One neighbor used to share the same sentiment. However, Scott Waters changed his mind.

“Well, I absolutely cannot hear any activity from this lake at my place,” Waters said. “The birds chirping or the squirrels yapping make a lot more noise.”

The neighbors are divided, and the property owner is in limbo as Deschutes County continues at least a year’s worth of meetings on the issue.

An engineer from Portland is collecting sound data to show the county. He measured over four days the sound decibels from multiple locations along one of the lakes.

“You know what’s going on when I’m getting the maximum of the boat.
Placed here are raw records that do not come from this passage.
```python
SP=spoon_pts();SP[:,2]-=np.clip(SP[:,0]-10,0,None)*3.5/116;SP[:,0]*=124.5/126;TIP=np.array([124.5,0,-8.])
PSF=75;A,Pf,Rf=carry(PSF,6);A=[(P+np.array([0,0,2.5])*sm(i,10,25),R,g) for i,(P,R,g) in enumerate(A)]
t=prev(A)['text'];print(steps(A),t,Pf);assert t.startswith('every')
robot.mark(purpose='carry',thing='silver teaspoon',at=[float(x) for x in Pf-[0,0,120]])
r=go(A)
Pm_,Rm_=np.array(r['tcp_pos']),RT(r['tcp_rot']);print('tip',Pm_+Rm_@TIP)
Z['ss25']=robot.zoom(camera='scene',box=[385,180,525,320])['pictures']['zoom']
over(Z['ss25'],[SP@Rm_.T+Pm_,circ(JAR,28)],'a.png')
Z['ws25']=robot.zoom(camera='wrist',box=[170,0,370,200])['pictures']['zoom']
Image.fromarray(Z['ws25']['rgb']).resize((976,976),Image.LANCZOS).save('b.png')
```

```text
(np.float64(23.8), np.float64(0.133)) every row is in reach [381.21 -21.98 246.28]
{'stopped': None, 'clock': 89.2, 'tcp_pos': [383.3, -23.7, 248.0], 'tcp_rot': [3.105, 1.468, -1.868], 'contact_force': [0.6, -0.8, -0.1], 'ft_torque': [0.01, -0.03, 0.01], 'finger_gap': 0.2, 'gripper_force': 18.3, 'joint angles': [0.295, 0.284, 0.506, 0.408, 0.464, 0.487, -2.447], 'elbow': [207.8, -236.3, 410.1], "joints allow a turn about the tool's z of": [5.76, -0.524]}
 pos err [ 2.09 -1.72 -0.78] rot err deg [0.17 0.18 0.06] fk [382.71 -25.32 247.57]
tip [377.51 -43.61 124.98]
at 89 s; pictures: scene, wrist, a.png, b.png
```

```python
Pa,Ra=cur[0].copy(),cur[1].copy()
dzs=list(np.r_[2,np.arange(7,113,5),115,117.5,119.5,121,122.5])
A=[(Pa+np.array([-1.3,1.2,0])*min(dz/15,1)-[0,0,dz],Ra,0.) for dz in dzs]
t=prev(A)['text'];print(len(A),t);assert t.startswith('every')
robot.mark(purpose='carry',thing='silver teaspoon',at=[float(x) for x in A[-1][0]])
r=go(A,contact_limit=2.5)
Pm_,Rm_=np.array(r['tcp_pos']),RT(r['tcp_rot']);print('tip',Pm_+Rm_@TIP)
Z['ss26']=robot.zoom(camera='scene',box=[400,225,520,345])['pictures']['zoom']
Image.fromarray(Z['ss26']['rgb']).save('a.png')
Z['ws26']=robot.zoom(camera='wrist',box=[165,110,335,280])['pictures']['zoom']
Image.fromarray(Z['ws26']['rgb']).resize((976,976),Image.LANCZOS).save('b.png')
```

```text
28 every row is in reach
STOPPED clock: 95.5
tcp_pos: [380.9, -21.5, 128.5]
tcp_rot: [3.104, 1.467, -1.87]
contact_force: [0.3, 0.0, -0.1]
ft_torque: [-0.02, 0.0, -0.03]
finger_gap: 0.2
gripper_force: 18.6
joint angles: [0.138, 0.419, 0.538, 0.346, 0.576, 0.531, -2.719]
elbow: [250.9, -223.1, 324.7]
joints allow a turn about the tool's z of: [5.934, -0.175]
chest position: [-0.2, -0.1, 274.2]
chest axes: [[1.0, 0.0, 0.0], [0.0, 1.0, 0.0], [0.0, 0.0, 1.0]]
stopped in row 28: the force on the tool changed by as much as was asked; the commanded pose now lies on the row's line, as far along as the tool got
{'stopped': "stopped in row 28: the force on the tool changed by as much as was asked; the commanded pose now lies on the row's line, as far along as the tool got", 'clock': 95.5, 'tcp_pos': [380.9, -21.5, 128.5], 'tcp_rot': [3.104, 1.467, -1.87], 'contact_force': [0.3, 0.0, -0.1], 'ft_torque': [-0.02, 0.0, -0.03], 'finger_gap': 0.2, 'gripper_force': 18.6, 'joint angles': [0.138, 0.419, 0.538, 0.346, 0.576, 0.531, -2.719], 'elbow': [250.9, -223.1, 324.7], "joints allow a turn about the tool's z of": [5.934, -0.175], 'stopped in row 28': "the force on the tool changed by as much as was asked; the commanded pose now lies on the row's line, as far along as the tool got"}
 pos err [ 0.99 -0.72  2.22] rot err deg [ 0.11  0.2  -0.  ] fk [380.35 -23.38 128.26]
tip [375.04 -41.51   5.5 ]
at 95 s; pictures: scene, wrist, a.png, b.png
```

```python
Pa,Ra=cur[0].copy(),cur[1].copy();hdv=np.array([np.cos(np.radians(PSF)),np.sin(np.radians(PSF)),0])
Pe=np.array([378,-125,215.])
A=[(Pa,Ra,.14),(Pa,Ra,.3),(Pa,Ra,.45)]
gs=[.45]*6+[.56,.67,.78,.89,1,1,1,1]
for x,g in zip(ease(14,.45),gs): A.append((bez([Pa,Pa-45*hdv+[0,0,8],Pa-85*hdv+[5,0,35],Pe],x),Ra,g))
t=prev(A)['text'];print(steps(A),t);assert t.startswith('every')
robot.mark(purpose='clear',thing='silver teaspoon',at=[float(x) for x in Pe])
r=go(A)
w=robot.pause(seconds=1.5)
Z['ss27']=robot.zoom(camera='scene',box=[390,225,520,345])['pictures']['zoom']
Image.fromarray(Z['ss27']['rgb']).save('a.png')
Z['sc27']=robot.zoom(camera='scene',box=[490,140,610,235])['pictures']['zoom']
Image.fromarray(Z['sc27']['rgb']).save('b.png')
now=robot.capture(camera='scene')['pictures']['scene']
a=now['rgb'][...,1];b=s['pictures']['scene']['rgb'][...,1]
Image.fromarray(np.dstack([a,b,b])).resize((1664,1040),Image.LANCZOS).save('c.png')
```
Is it just the boat or other sources,” said Kerrie Standlee, an acoustical engineer.

Background noises like jets, construction and even wind combine with the noise of the boat.

Standlee took rigorous notes during each test, to account for any sounds that could skew the data.

Monday ‘s background noise read at about 32 decibels. When the boat went by, the number rose to 43 DB. However, a jet flew by at that time. Sadlee said a jet hits somewhere around 60 decibels.

“This is very quiet. These are very quiet boats,” Sadlee said.

Most neighbors say the peace and quiet is why they moved to the rural neighborhood. Along with the lakes, the definition of peace and quiet is up for debate.

The debate will continue on Sept. 29 at another meeting of Deschutes County Commissioners.